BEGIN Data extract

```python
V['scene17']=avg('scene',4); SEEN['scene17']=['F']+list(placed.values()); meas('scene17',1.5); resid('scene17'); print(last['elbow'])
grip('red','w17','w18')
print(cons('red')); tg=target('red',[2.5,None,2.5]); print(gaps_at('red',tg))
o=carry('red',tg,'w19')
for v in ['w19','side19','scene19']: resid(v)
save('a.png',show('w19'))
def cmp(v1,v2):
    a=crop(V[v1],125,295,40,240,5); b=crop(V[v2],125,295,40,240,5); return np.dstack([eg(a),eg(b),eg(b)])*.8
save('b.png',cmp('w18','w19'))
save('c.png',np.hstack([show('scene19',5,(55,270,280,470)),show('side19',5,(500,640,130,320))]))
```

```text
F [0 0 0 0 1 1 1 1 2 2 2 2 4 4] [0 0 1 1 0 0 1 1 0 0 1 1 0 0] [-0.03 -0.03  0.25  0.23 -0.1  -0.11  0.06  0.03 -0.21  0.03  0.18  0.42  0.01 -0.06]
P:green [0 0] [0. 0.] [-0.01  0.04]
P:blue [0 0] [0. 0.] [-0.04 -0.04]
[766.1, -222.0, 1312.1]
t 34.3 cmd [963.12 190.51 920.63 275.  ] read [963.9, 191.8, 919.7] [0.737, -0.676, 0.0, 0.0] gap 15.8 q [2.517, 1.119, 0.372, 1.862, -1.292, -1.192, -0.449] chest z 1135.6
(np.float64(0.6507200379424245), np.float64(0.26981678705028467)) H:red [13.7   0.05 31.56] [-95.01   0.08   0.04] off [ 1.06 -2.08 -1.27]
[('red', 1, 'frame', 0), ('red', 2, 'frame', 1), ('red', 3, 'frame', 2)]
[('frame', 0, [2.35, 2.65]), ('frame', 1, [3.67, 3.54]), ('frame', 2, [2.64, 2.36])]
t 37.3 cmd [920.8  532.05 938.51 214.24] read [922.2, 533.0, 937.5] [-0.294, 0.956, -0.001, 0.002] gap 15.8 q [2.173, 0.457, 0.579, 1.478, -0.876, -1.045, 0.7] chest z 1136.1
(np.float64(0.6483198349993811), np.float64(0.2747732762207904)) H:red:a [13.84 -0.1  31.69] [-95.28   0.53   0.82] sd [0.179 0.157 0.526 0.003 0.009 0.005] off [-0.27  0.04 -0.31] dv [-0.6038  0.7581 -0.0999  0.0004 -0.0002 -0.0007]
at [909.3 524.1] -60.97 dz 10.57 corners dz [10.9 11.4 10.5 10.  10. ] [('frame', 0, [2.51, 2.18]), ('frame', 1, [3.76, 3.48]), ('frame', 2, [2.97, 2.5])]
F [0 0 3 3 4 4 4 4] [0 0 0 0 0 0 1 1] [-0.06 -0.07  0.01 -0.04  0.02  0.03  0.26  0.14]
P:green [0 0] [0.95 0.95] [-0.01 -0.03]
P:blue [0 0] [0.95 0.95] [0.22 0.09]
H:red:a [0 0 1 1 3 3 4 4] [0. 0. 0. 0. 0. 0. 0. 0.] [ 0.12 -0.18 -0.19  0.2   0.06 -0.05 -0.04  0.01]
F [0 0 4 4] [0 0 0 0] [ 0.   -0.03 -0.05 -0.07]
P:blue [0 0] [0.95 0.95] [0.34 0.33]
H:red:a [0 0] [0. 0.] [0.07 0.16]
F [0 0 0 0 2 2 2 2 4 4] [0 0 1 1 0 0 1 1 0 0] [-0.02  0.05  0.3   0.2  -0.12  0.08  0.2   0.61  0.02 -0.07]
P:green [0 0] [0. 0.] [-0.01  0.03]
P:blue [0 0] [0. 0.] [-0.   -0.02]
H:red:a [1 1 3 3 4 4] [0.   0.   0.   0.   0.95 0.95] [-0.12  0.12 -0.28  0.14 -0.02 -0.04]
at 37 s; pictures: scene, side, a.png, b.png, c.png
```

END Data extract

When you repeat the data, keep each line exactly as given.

```python
V['scene17']=avg('scene',4); SEEN['scene17']=['F']+list(placed.values()); meas('scene17',1.5); resid('scene17'); print(last['elbow'])
grip('red','w17','w18')
print(cons('red')); tg=target('red',[2.5,None,2.5]); print(gaps_at('red',tg))
o=carry('red',tg,'w19')
for v in ['w19','side19','scene19']: resid(v)
save('a.png',show('w19'))
def cmp(v1,v2):
    a=crop(V[v1],125,295,40,240,5); b=crop(V[v2],125,295,40,240,5); return np.dstack([eg(a),eg(b),eg(b)])*.8
save('b.png',cmp('w18','w19'))
save('c.png',np.hstack([show('scene19',5,(55,270,280,470)),show('side19',5,(500,640,130,320))]))
```

```text
F [0 0 0 0 1 1 1 1 2 2 2 2 4 4] [0 0 1 1 0 0 1 1 0 0 1 1 0 0] [-0.03 -0.03  0.25  0.23 -0.1  -0.11  0.06  0.03 -0.21  0.03  0.18  0.42  0.01 -0.06]
P:green [0 0] [0. 0.] [-0.01  0.04]
P:blue [0 0] [0. 0.] [-0.04 -0.04]
[766.1, -222.0, 1312.1]
t 34.3 cmd [963.12 190.51 920.63 275.  ] read [963.9, 191.8, 919.7] [0.737, -0.676, 0.0, 0.0] gap 15.8 q [2.517, 1.119, 0.372, 1.862, -1.292, -1.192, -0.449] chest z 1135.6
(np.float64(0.6507200379424245), np.float64(0.26981678705028467)) H:red [13.7   0.05 31.56] [-95.01   0.08   0.04] off [ 1.06 -2.08 -1.27]
[('red', 1, 'frame', 0), ('red', 2, 'frame', 1), ('red', 3, 'frame', 2)]
[('frame', 0, [2.35, 2.65]), ('frame', 1, [3.67, 3.54]), ('frame', 2, [2.64, 2.36])]
t 37.3 cmd [920.8  532.05 938.51 214.24] read [922.2, 533.0, 937.5] [-0.294, 0.956, -0.001, 0.002] gap 15.8 q [2.173, 0.457, 0.579, 1.478, -0.876, -1.045, 0.7] chest z 1136.1
(np.float64(0.6483198349993811), np.float64(0.2747732762207904)) H:red:a [13.84 -0.1  31.69] [-95.28   0.53   0.82] sd [0.179 0.157 0.526 0.003 0.009 0.005] off [-0.27  0.04 -0.31] dv [-0.6038  0.7581 -0.0999  0.0004 -0.0002 -0.0007]
at [909.3 524.1] -60.97 dz 10.57 corners dz [10.9 11.4 10.5 10.  10. ] [('frame', 0, [2.51, 2.18]), ('frame', 1, [3.76, 3.48]), ('frame', 2, [2.97, 2.5])]
F [0 0 3 3 4 4 4 4] [0 0 0 0 0 0 1 1] [-0.06 -0.07  0.01 -0.04  0.02  0.03  0.26  0.14]
P:green [0 0] [0.95 0.95] [-0.01 -0.03]
P:blue [0 0] [0.95 0.95] [0.22 0.09]
H:red:a [0 0 1 1 3 3 4 4] [0. 0. 0. 0. 0. 0. 0. 0.] [ 0.12 -0.18 -0.19  0.2   0.06 -0.05 -0.04  0.01]
F [0 0 4 4] [0 0 0 0] [ 0.   -0.03 -0.05 -0.07]
P:blue [0 0] [0.95 0.95] [0.34 0.33]
H:red:a [0 0] [0. 0.] [0.07 0.16]
F [0 0 0 0 2 2 2 2 4 4] [0 0 1 1 0 0 1 1 0 0] [-0.02  0.05  0.3   0.2  -0.12  0.08  0.2   0.61  0.02 -0.07]
P:green [0 0] [0. 0.] [-0.01  0.03]
P:blue [0 0] [0. 0.] [-0.   -0.02]
H:red:a [1 1 3 3 4 4] [0.   0.   0.   0.   0.95 0.95] [-0.12  0.12 -0.28  0.14 -0.02 -0.04]
at 37 s; pictures: scene, side, a.png, b.png, c.png
```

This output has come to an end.